The Appeals Council thus ultimately found that ALJ Erickson erred in failing to “include a narrative discussion explaining how [Plaintiff's] nonsevere impairments were considered in combination, or how the claimant's obesity was considered in determining the limitation.” AR at 2372. The Appeals Council further noted that Dr. Martin's 2017 opinion was completed more than one year before the ALJ's 2018 decision and “before the majority of evidence in the record.” Id. at 2372. On remand, the Appeals Council ordered the new ALJ to reconsider Dr. Martin's opinion and Plaintiff's RFC, and, in doing so, to obtain evidence from a medical expert (“ME”). Id. Additionally, the Appeals Council ordered the new ALJ on remand to give further consideration to Plaintiff's RFC, including specific references to evidence of record; to further evaluate the medical opinions; to reconsider whether Plaintiff was capable of her past work, and, if warranted, to obtain VE testimony and pose hypothetical questions to the VE; and to resolve any conflicts between VE testimony and the DOT and Selected Characteristics of Occupations. Id.
Subsequently, the consolidated second and third applications were assigned to ALJ Ross, who was, at the time, presiding over Plaintiff's third application. ALJ Ross held an October 2022 hearing on the consolidated second and third applications. AR at 2301-15. At that hearing, Plaintiff requested that ALJ Ross reopen her first March 2016 SSI application, and amend her alleged onset date to March 2, 2016. Id. at 2306, 2308.

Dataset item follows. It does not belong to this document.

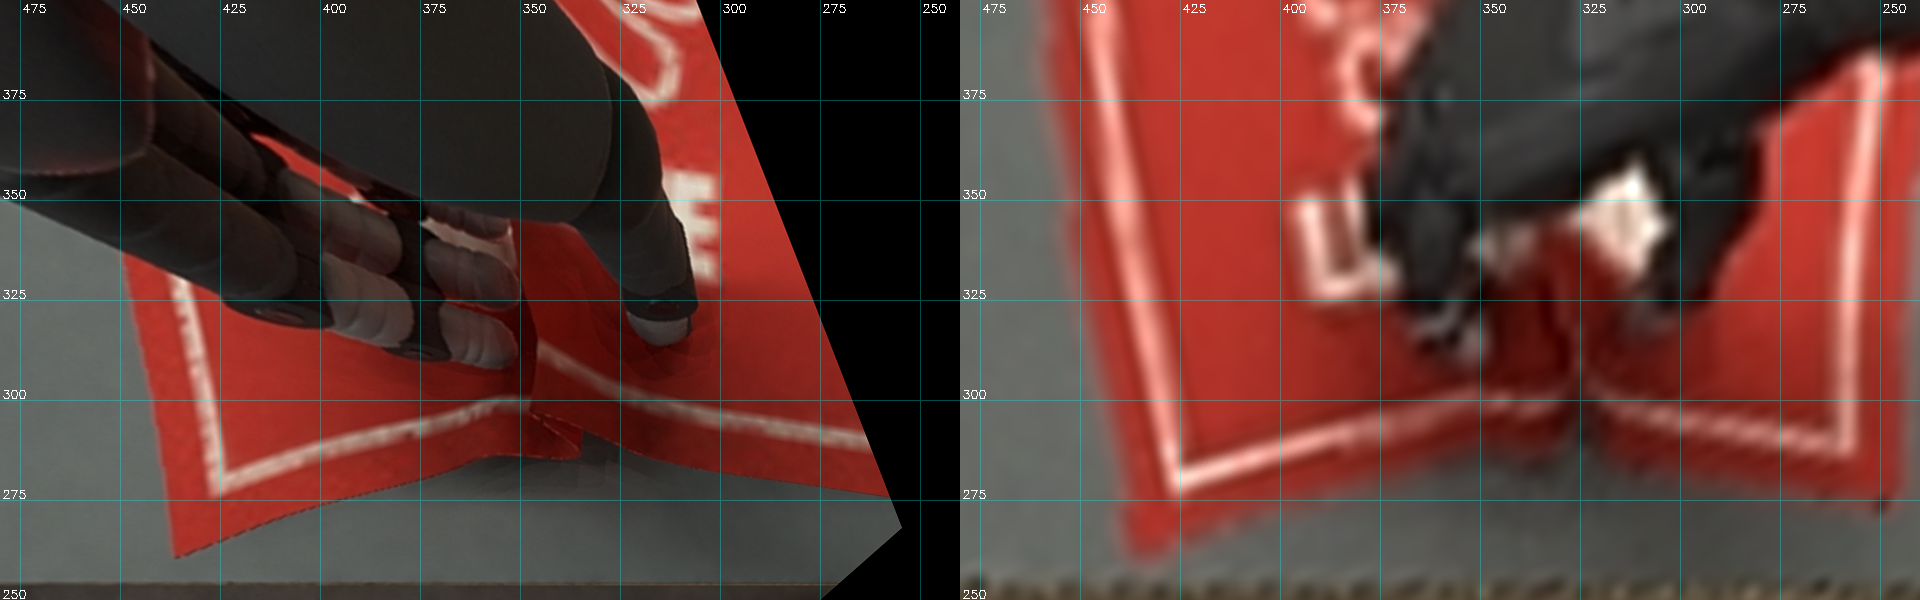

On April 27, 2023, ALJ Ross issued a decision finding Plaintiff not disabled on the second and third applications. AR at 2243-59. In that decision, ALJ Ross declined Plaintiff's request to reopen her first March 2016 application, finding that “the record lacks new and material evidence related to the period addressed in that determination.” Id. at 2244. ALJ Ross thus considered Plaintiff's disability based on the October 13, 2016 filing date associated with her second application, and subsequently noted that while evidence “dated prior to October 13, 2016, [was] considered,” he had only considered such record evidence as it related to the period on or after October 13, 2016. Id. at 2244, 2253; dkt. #23 at 4.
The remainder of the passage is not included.